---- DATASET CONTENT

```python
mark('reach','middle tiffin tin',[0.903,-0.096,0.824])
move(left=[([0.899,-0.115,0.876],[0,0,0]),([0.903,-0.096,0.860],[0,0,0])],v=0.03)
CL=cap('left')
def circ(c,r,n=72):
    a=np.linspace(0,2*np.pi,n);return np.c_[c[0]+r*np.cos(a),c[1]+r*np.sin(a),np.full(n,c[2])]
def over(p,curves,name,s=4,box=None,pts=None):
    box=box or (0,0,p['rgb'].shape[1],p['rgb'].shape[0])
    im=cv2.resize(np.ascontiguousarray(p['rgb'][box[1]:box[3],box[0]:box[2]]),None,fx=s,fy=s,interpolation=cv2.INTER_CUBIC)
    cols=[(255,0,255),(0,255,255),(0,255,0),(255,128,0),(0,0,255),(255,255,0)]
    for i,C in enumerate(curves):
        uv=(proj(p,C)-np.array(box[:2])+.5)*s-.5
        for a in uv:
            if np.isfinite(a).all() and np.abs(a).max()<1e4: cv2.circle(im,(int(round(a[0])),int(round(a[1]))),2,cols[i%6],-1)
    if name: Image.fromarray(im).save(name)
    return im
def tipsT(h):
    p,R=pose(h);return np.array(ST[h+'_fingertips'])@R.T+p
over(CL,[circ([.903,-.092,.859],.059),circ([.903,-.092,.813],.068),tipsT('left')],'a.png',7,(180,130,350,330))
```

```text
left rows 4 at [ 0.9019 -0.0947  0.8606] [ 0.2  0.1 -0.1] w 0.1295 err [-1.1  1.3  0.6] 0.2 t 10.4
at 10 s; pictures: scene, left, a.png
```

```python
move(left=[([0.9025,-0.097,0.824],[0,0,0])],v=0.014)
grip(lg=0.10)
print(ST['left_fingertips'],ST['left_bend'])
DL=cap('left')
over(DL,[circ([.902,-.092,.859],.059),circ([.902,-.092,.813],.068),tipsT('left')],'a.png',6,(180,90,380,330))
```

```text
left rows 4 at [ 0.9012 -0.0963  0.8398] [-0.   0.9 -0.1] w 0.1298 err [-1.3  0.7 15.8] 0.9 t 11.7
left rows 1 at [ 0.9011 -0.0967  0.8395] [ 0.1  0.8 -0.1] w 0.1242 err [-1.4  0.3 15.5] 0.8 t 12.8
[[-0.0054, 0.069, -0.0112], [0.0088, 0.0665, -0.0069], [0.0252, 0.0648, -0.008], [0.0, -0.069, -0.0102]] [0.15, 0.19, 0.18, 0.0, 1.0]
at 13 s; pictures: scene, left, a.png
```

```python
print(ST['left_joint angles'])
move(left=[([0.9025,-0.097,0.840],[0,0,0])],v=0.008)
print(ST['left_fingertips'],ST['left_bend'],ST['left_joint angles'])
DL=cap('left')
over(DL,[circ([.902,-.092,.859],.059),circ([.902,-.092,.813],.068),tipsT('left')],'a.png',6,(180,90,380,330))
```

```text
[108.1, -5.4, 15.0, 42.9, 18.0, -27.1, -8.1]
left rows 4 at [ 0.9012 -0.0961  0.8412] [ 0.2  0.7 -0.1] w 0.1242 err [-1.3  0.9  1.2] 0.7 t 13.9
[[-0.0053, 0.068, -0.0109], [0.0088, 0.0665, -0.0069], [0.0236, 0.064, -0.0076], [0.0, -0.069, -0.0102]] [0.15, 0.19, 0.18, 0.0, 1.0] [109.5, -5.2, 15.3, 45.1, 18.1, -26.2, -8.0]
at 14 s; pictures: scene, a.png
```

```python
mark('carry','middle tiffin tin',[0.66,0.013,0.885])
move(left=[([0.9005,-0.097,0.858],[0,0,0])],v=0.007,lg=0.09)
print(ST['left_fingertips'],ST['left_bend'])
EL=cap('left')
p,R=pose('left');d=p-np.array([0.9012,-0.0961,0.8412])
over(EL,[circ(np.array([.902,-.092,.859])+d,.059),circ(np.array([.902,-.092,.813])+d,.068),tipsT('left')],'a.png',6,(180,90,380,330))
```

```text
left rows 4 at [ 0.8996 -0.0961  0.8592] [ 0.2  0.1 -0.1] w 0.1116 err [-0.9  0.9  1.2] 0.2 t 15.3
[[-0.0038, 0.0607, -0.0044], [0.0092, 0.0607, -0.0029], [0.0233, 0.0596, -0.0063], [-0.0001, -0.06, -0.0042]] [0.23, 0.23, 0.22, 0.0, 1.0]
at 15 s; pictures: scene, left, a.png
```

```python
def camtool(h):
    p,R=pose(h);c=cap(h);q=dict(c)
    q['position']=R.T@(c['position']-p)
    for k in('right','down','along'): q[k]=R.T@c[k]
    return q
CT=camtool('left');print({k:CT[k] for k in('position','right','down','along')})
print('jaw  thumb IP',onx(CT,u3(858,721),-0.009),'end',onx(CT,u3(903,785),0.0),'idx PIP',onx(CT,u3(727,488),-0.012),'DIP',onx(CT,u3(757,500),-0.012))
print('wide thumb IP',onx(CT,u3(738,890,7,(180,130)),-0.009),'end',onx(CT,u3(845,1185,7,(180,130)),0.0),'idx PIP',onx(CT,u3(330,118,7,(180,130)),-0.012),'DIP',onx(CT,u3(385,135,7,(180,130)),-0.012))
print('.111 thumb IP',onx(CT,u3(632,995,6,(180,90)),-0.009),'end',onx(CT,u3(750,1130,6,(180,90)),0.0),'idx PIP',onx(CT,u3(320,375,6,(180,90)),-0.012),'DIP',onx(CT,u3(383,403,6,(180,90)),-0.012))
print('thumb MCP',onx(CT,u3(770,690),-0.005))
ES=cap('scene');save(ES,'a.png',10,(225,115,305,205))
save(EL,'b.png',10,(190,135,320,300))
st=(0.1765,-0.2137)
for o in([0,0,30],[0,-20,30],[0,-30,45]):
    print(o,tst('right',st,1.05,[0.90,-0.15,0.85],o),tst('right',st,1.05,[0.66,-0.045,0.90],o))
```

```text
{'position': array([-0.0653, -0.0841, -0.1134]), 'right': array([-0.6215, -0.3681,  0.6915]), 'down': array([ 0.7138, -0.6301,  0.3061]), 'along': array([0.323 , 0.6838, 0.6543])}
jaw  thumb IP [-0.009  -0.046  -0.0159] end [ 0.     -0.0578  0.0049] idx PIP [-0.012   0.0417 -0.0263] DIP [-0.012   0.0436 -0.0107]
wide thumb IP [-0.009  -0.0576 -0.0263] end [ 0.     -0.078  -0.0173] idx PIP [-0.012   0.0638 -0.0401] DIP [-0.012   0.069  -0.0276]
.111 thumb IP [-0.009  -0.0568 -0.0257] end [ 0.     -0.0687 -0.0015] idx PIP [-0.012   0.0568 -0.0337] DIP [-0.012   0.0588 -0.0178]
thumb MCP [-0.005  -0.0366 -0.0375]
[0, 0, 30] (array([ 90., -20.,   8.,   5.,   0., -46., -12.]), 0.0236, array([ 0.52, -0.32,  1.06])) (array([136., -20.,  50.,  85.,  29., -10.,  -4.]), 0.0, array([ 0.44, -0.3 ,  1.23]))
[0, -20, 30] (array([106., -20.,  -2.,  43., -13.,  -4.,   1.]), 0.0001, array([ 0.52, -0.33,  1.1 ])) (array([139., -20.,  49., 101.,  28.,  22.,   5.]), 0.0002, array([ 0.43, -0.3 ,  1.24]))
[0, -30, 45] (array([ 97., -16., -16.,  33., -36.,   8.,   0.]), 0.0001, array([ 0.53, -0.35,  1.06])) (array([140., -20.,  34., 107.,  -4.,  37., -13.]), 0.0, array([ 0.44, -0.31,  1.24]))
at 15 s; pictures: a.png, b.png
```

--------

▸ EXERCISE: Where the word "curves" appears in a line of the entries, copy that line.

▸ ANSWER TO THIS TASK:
def over(p,curves,name,s=4,box=None,pts=None):
    for i,C in enumerate(curves):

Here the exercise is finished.